The Internet Advertising Bureau is trying to play down the latest rise in the adoption of ad-blocking software, despite new figures showing nearly one-five consumers have now downloaded it.
The Ad Blocking Report, conducted online by YouGov, shows that 18% of people now use the software – up from 15% in June – although if this increases at its current rate it will reach 25% – a quarter of the population by next year.
Ad blocking is more prevalent among men surveyed (23%) than women (13%) and the propensity to block ads decreases with age – from 35% of 18-24 year olds to 13% of people 55+.
However, less than six in 10 (57%) people who have ever downloaded the software said their main motivation was to block all ads; 20% said the main reason was to block certain types of ads or ads from certain websites.
The most common reason people would be less likely to block ads is if they did not interfere with what they were doing (cited by 48%) followed by having fewer ads on a page (36%). One in seven (14%) would be less likely to block ads if they were more relevant.
A bullish Guy Phillipson – chief executive of IAB UK – said the “small rise is not unexpected considering the publicity it’s been receiving”.
He maintains it does provide some perspective on the situation for those referring to an “adblockalypse”.
Phillipson added: “More importantly, it also provides a clear message to the industry – a less invasive, lighter ad experience is absolutely vital to address the main cause of ad blocking. That’s why we’re developing the L.E.A.N advertising principles for the online advertising supply chain.”

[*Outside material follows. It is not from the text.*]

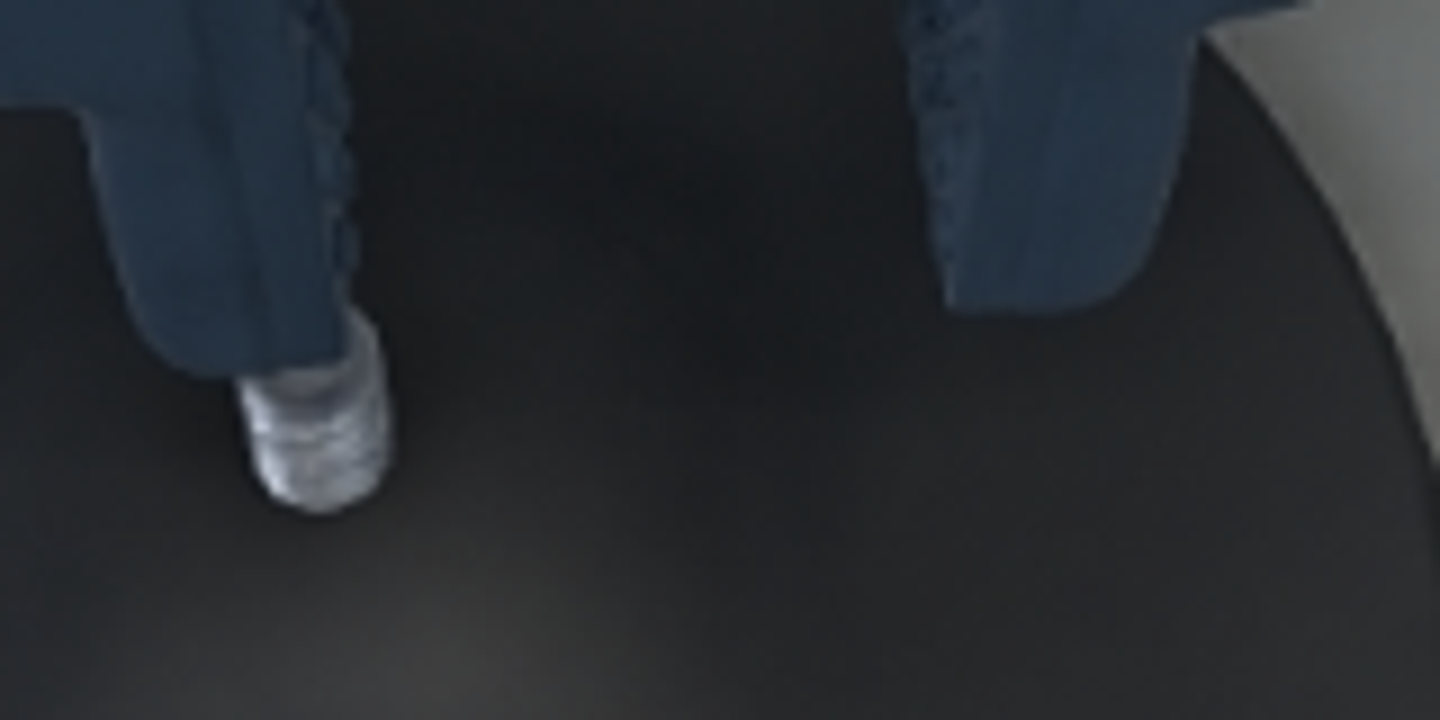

When told that ad blocking means some websites will have to stop providing free content or charge people to use them, 61% of British adults online said they would prefer to access content for free and see ads than pay to access content.

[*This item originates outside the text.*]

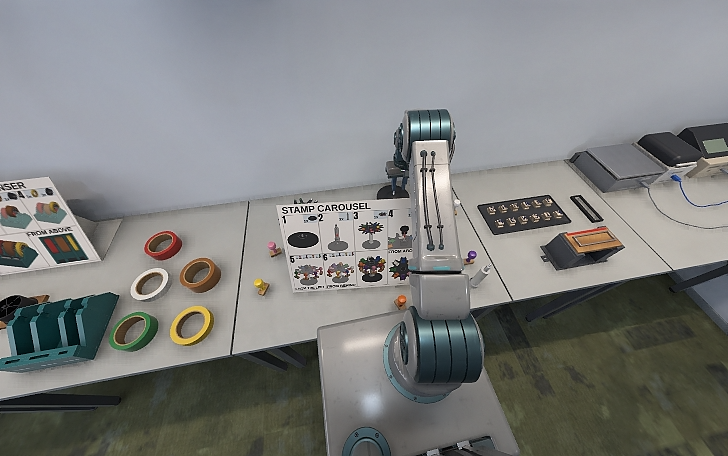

Phillipson explained: “The other key tactic to reduce ad blocking is making consumers more aware of the consequences – what we call the “value exchange.” If more people realise content is only free because ads pay for it, then fewer people will be inclined to block ads. Only 4% are willing to face the other option – paying for content with no ads.”

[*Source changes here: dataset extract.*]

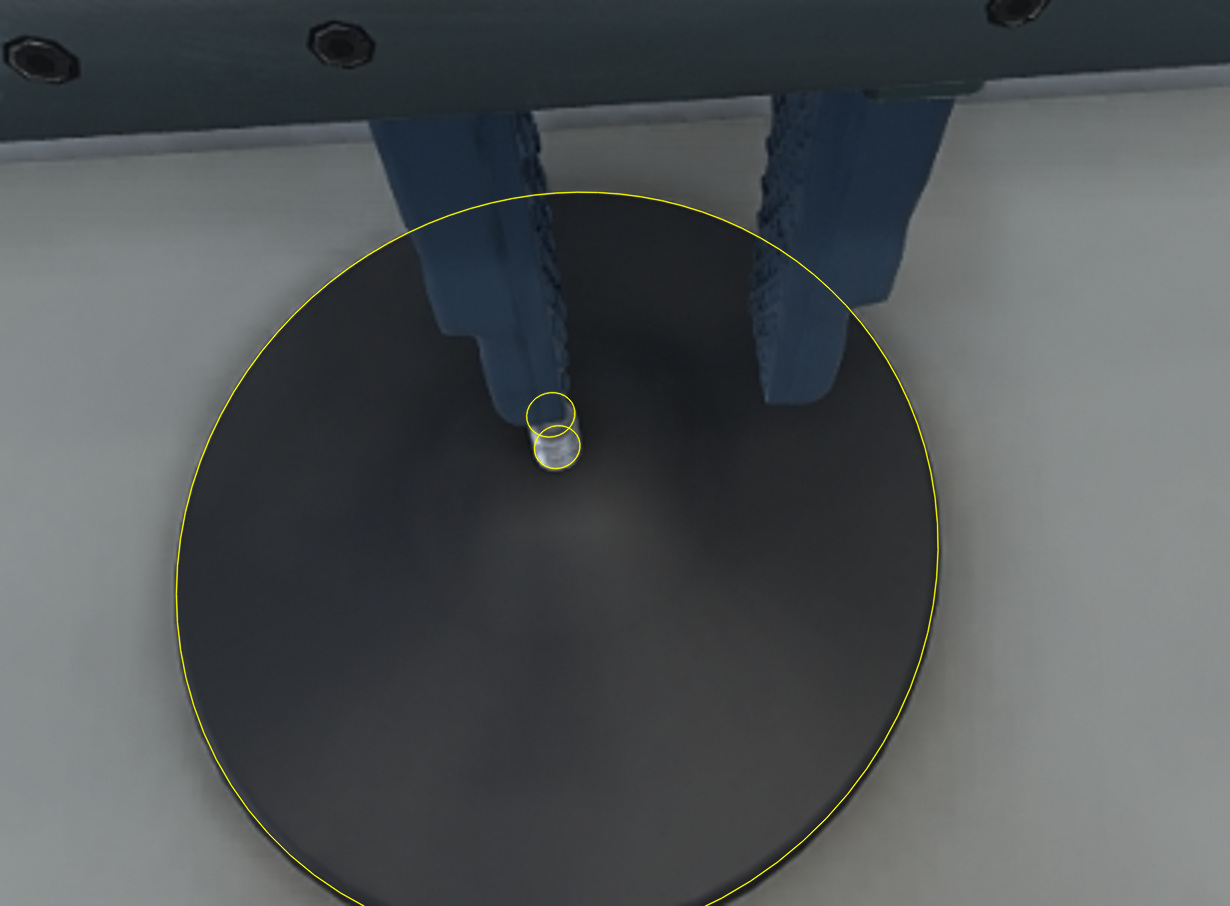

Among those currently using ad blocking software, 71% are doing so on laptops, 47% on desktop PCs. Just under a quarter (23%) are blocking ads on mobiles, less than one in five (19%) on tablets.
The study has to be put in the context of a separate report, carried out by Instantly, which showed over half (55%) of UK consumers find mobile ads annoying and disruptive and choose to skip or ignore them yet only 47% have actually heard about the technology.